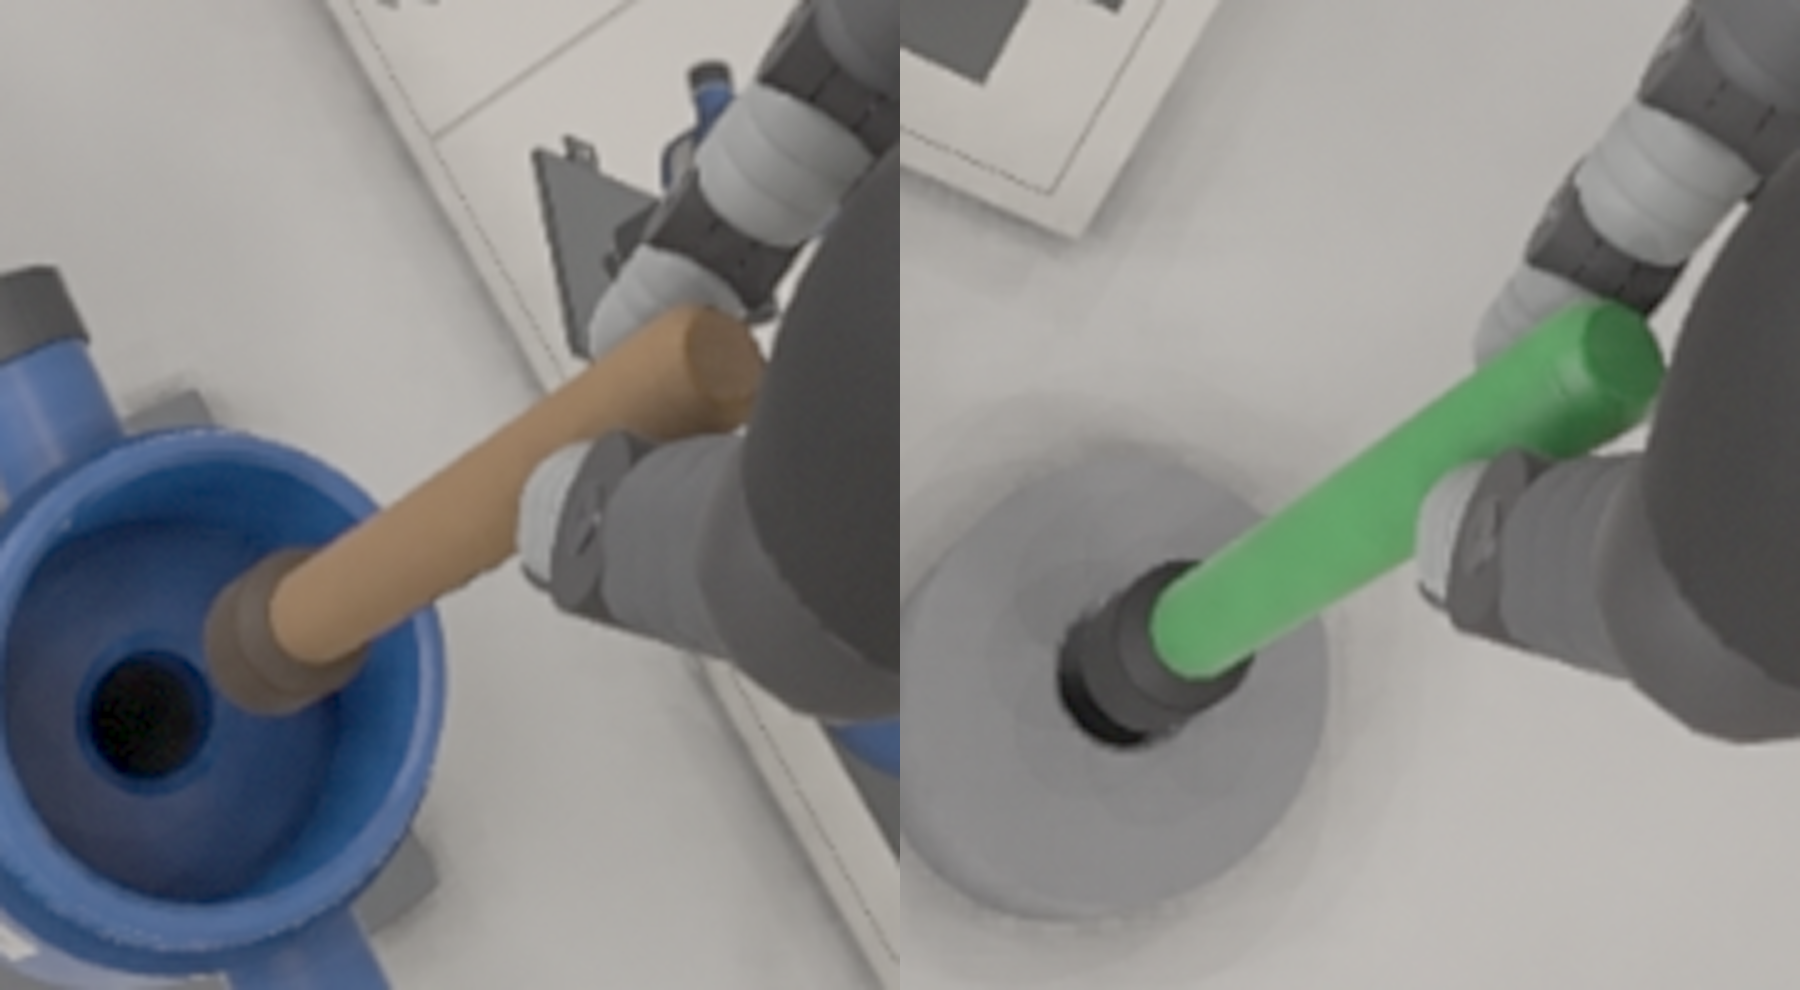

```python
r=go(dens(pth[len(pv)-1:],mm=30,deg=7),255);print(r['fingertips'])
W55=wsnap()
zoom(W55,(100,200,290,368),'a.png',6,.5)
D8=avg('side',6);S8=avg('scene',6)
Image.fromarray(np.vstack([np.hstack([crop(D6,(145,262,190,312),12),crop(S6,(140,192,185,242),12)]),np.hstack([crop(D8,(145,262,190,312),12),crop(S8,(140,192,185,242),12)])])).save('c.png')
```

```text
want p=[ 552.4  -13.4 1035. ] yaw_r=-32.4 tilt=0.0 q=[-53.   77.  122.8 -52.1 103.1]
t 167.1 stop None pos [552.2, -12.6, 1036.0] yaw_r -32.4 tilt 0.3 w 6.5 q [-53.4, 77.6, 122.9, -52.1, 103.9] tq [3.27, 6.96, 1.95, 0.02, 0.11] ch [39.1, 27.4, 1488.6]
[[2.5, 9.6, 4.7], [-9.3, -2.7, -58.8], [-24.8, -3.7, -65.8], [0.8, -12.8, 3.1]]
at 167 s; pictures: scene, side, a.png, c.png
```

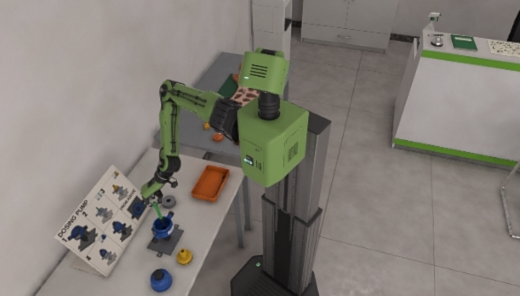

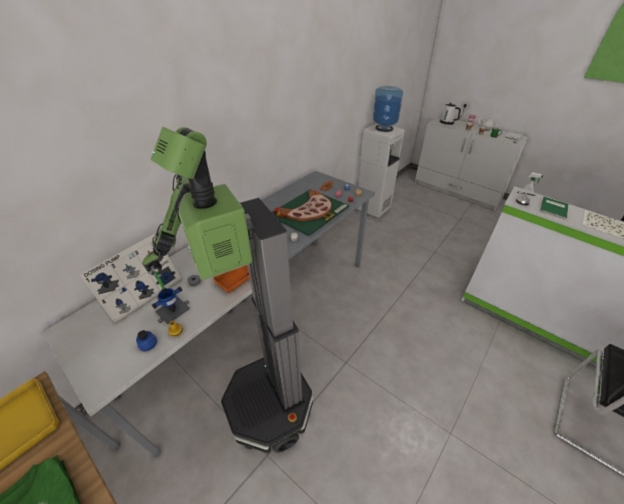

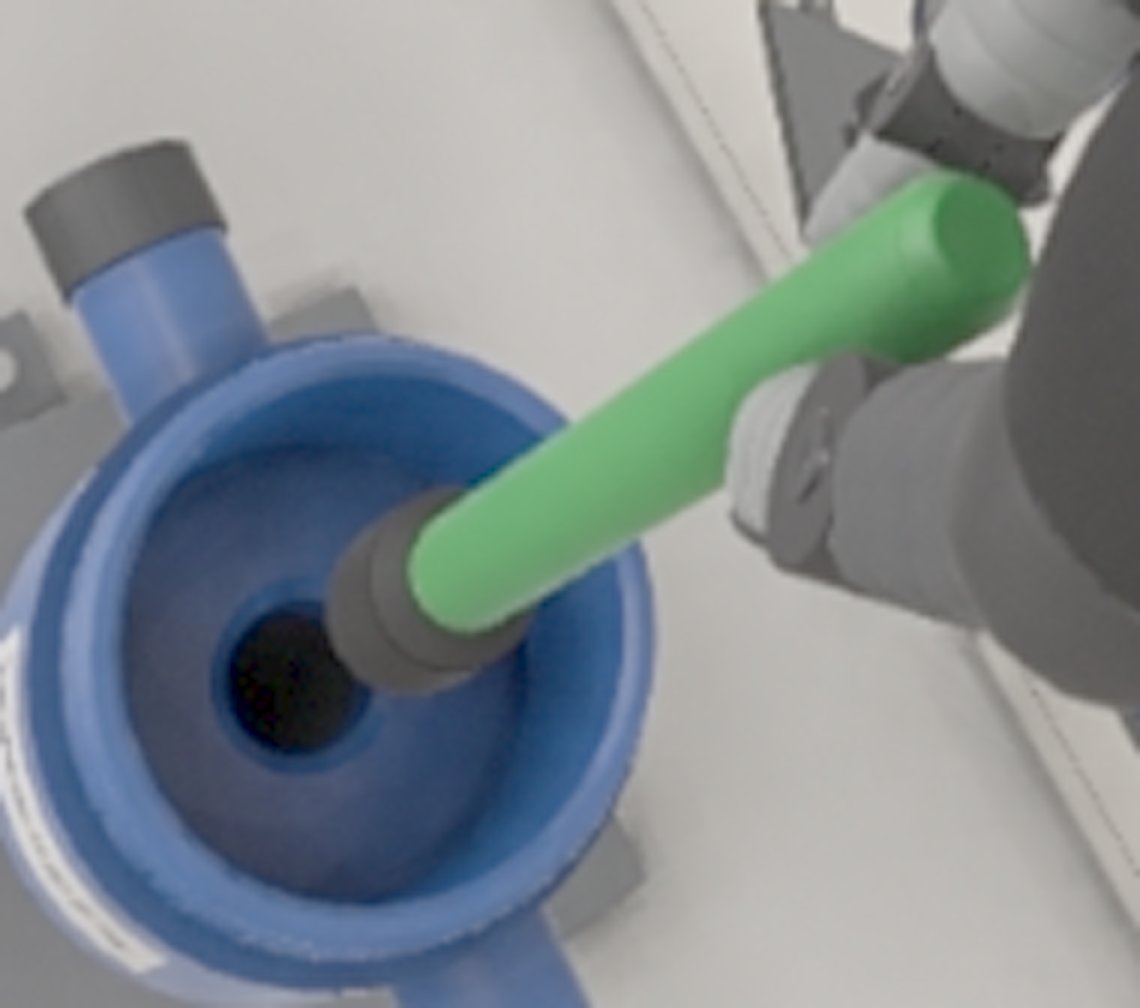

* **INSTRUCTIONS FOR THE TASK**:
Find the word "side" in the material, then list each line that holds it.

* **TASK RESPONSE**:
D8=avg('side',6);S8=avg('scene',6)
at 167 s; pictures: scene, side, a.png, c.png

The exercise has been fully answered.